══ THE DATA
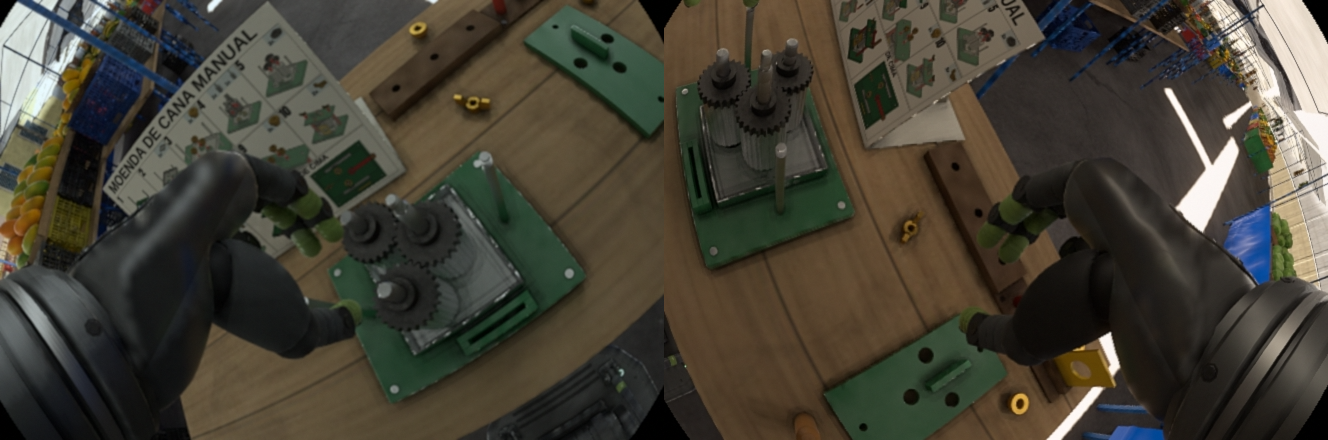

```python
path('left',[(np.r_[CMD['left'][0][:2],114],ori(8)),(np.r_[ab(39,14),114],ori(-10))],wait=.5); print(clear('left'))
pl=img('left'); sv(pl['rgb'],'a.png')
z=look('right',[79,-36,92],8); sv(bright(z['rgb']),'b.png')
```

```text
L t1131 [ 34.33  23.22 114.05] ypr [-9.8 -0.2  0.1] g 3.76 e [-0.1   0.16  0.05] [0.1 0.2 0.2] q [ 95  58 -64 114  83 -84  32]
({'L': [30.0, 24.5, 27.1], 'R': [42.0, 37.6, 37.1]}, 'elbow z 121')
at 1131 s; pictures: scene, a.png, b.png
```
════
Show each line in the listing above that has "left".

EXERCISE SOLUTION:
path('left',[(np.r_[CMD['left'][0][:2],114],ori(8)),(np.r_[ab(39,14),114],ori(-10))],wait=.5); print(clear('left'))
pl=img('left'); sv(pl['rgb'],'a.png')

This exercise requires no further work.